U.S. CPI (Jan.) Comes In Mixed

Posted Thursday, February 13, 2020 by
Shain Vernier • 2 min read

In comparison to the action of the past week, we have seen muted participation on Wall Street. At the midpoint of the U.S. session, the DJIA DOW (-84), S&P 500 SPX (-3), and NASDAQ (-9) are in the red. One of the reasons for the lax attitude toward stocks is today’s mixed U.S. CPI report for January.

CPI, Core CPI Come In Mixed

Since June of 2019, Jerome Powell has consistently addressed his and the FED’s concerns over lagging inflation. Since then, a series of aggressive rate cuts was supposed to remedy the situation. So, have the FED rate cuts been effective? According to this morning’s CPI numbers, the jury is still out. Below is a look at the hard data:

Event                                                 Actual          Projected        Previous

CPI(MoM, Jan.)                                    0.1%                0.2%                0.2%

CPI(YoY, Jan.)                                      2.5%                 2.4%                2.3%

Core CPI(MoM, Jan.)                          0.2%                  0.2%                0.1%

Core CPI(YoY, Jan.)                             2.3%                 2.2%                 2.3%

In short, aggregate CPI for January is down month-over-month. This suggests that lagging inflation continues to be a near-term problem. However, Core CPI is up monthly and holding firm yearly. So, one can make the case that core inflation is ticking higher, albeit at a rather slow pace.

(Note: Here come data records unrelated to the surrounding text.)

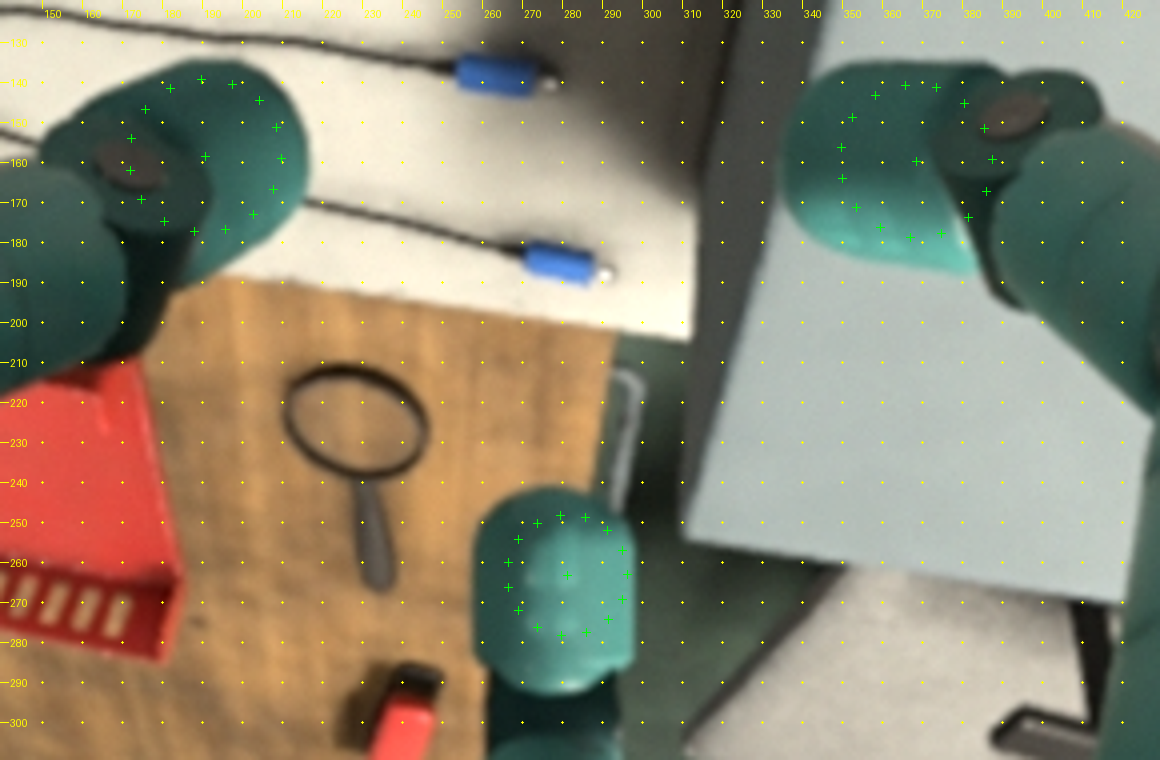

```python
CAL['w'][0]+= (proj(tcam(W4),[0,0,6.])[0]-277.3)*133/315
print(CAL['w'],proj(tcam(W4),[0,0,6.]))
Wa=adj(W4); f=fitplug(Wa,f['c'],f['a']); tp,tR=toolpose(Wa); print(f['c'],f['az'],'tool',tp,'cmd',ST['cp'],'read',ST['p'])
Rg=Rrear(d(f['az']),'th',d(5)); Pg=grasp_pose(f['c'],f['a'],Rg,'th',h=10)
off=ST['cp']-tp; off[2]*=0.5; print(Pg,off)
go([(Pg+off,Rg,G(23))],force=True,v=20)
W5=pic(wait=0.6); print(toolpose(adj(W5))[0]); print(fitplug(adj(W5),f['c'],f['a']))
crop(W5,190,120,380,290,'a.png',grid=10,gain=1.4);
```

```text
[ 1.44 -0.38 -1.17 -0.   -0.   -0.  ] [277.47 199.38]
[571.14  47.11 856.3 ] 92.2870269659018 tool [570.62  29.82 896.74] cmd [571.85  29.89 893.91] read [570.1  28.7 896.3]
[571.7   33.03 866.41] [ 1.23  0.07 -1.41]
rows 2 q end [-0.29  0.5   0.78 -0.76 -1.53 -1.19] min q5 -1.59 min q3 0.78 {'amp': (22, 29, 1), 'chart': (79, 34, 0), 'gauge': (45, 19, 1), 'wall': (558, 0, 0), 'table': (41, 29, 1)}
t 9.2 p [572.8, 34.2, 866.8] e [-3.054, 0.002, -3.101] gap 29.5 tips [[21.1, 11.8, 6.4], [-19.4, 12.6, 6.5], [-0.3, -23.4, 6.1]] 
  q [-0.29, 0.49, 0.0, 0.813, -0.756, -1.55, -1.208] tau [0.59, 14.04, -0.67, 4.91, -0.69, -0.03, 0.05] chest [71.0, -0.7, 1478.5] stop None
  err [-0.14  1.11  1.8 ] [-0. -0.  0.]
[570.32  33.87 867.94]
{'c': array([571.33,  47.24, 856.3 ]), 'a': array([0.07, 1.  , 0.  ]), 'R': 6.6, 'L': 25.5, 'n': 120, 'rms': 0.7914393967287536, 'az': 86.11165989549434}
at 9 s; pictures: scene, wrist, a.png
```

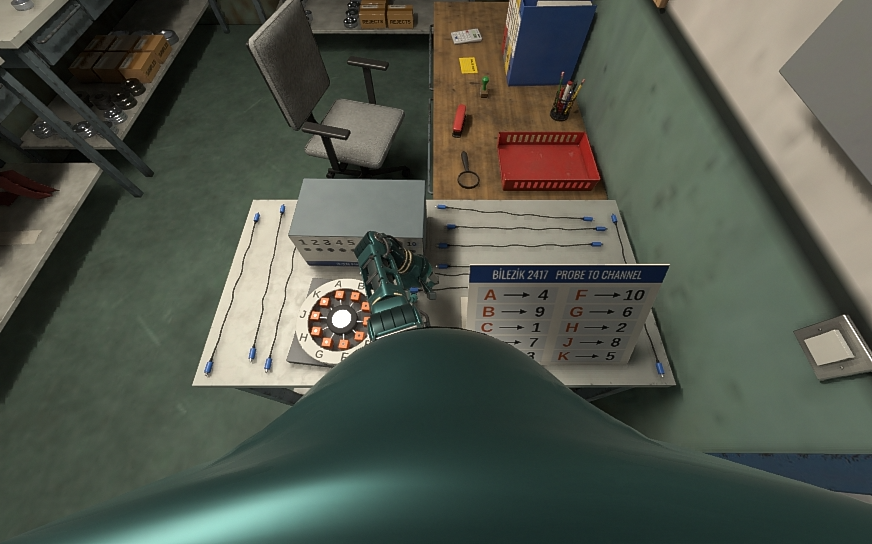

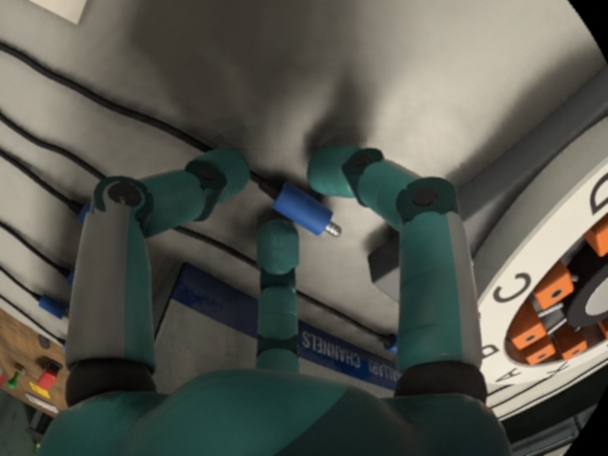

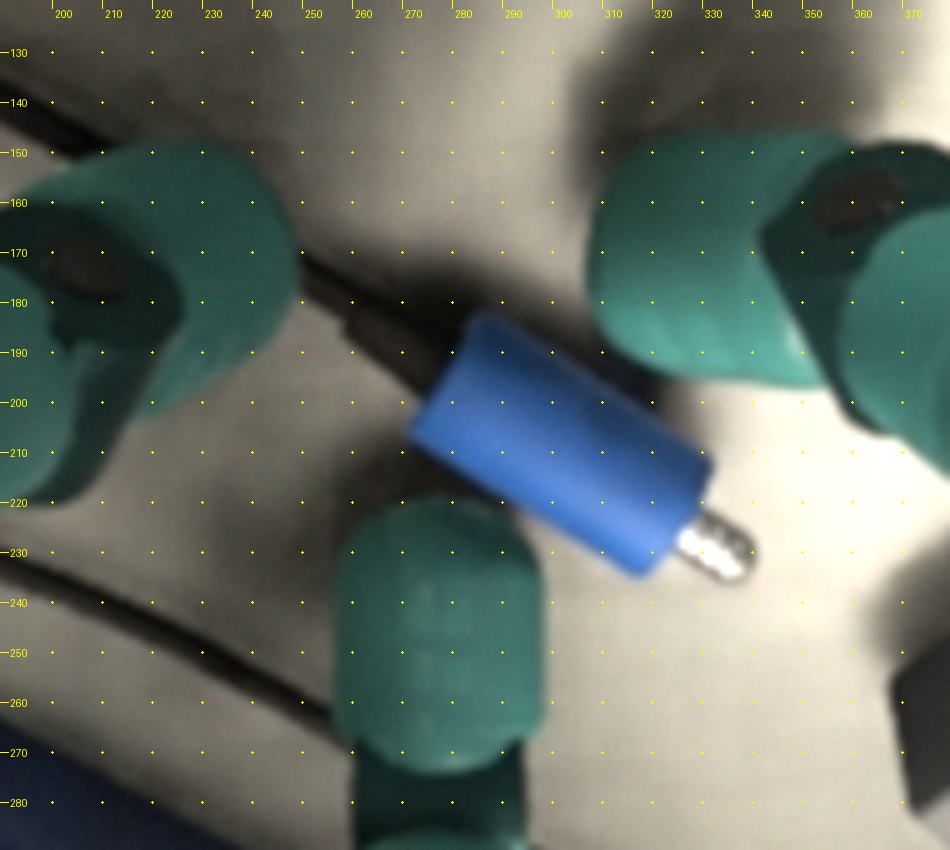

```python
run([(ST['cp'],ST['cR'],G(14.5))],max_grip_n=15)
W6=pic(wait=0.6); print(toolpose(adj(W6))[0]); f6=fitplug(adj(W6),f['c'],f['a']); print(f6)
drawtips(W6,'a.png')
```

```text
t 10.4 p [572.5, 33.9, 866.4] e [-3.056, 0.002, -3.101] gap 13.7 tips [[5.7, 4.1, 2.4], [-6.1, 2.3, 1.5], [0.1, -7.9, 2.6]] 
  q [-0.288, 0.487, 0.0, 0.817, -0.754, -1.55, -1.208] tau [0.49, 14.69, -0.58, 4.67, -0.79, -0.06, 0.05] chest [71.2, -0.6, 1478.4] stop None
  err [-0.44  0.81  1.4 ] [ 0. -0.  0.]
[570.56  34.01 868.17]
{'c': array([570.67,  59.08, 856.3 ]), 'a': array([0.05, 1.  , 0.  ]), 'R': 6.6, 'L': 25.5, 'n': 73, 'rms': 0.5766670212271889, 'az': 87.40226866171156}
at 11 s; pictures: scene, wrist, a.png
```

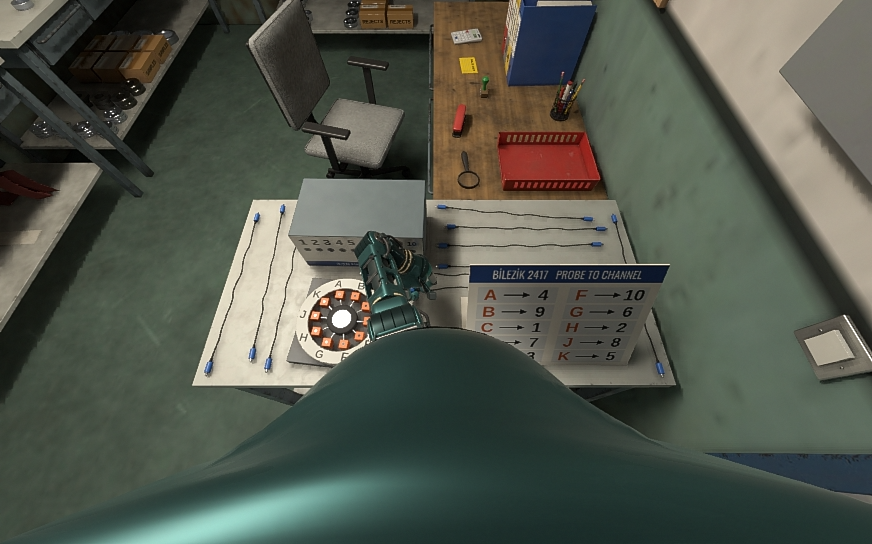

USD/CHF Takes Out Key Resistance Level

Since late-November 2019, the USD/CHF has been on an express elevator down. Rates have fallen from above par to establish a 2020 low near .9600. Given the geopolitical uncertainties surrounding Brexit, international trade, and Trump’s impeachment, the Swissy’s performance should come as no shock.

USD/CHF, Daily Chart
USD/CHF, Daily Chart

For the near future, there are two levels on my radar for the USD/CHF:

  • Resistance(1): 62% Macro Wave Retracement, .9866
  • Support(1): 38% Macro Wave Retracement, .9770

Bottom Line: The 38% Macro Wave Retracement (.9770) is currently the key level in this market. It is taken from November 2019’s high (1.0023) to January 2020’s low (.9613). As of this writing, rates have eclipsed this level and are challenging the intermediate-term bearish trend’s validity.

If we see a post-U.S. CPI (Jan.) pullback to .9770, a long trade will come into play. Until elected, I will have buy orders in queue from .9772. With an initial stop at .9739, this trade produces 33 pips on a standard 1:1 risk vs reward ratio.